1.まずはアルコールチェック義務化を正しく理解しよう
2.アルコールチェック義務化は就業規則への明記が必要?
3.就業規則とは
4.アルコールチェック義務化を就業規則に明記する前の準備
5.アルコール検知器には種類やタイプがある
6.アルコールチェック義務化を就業規則に明記する方法
7.「みんなのアルコールチェック」で義務化に対応しよう!
8.まとめ
業務上、自動車を一定台数使用している事業所には、アルコールチェックが義務付けられています。2022年4月以降は、運送業者でなくても適用対象となりました。そのため、就業規則の見直しが必要です。
就業規則の中にアルコールチェックに関する項目を明記する前に、義務化の内容を正しく理解しましょう。
2022年4月以前のアルコールチェック義務は、対象が運送業者のみでした。飲酒運転を原因とする痛ましい事故を根絶すべく、2021年に道路交通法施行規則が改正されています。
改正後、乗車定員11名以上の自動車を1台以上、またはその他の自動車を5台以上使用している事業所も義務化の対象です。これまで対象外だった白ナンバー車両にまで拡大しています。

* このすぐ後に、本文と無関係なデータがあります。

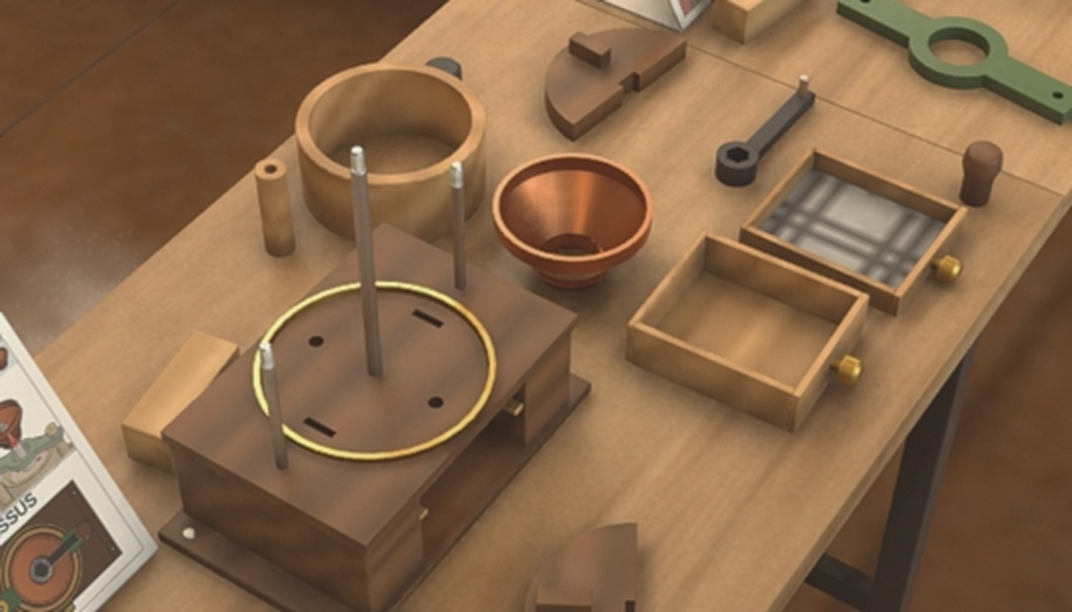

対象事業所では、安全運転管理者を選任しなくてはなりません。安全運転管理者が行う業務内容のひとつは、目視などによるアルコールチェックです。確認内容は毎回きちんと記録し、1年間保存する必要があります。
道路交通法施行規則の改正当初は、2022年10月より白ナンバー車両使用事業者も運送業者同様、アルコール検知器使用を義務化する予定でした。

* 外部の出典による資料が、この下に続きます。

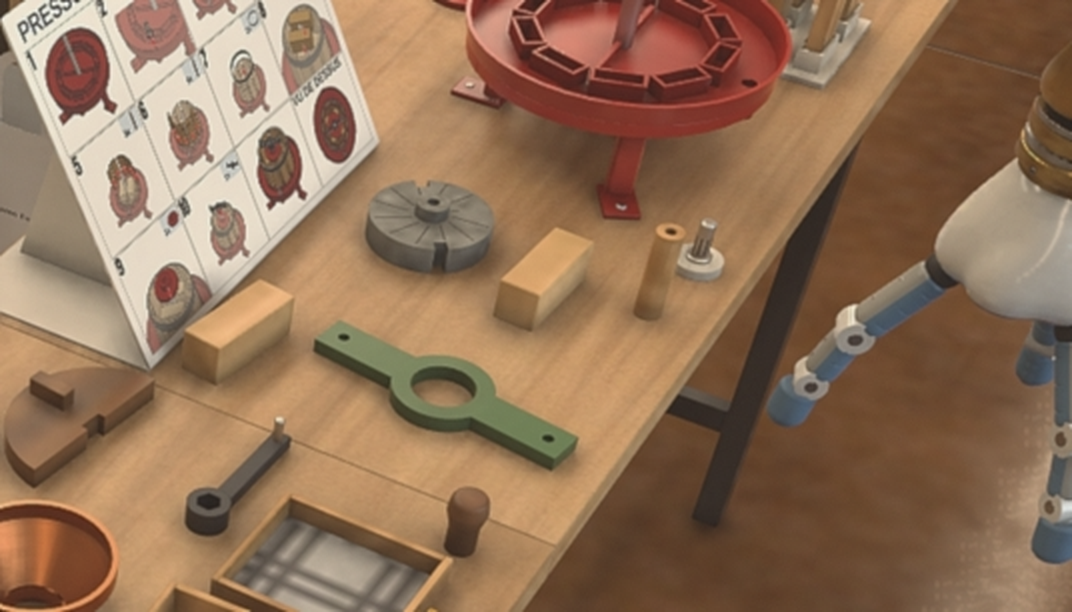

供給状況などを考慮した結果、施行時期までに対象事業所全てが十分な数のアルコール検知器を入手するのが困難と認められたため、当分の間延期状態となっています。
警察庁の発表によると、アルコール検知器市場の供給状況が比較的安定してきた状況を受け、2023年12月よりアルコール検知器の使用義務化を施行する予定です。

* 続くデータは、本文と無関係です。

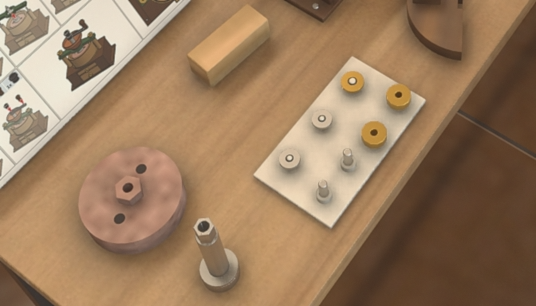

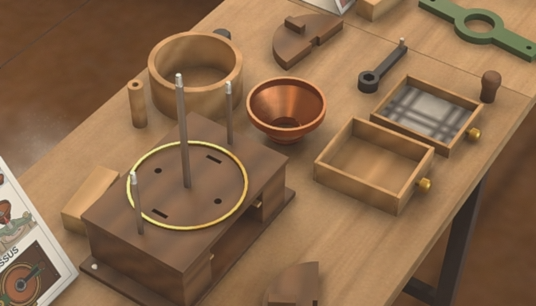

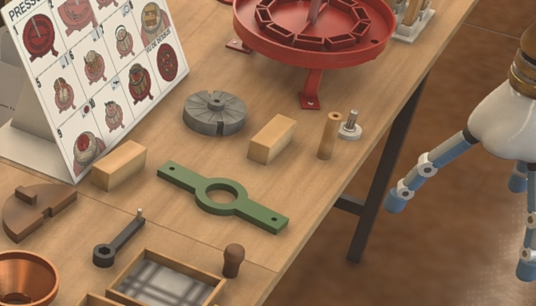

2023年6月9日~7月8日までの間、道路交通法施行規則の一部を改正する内閣府令案に関する意見の公募が行われました。現在、公募の受付は終了しており、近々結果が発表される予定です。
特段大きな状況の変化が見られなければ、アルコール検知器使用義務化に関する規定は適用しないとする暫定処置を、2023年12月1日以降廃止すると考えられています。
労働基準法第89条では、常時10人以上の労働者を雇う事業所では、就業規則を作成する必要があります。就業規則には、事業所ごとのルールが明記されており、雇用主と従業員が気持ち良く働くために必要です。
アルコールチェックに関しても、就業規則に明記する必要があります。どのようなメリットがあるのか、ポイントを押さえておきましょう。
就業規則へ明記することは、大切な情報を従業員へ通達する有用な手段です。アルコールチェック義務化について明記することで、必要不可欠な検査であるとの認識が高まります。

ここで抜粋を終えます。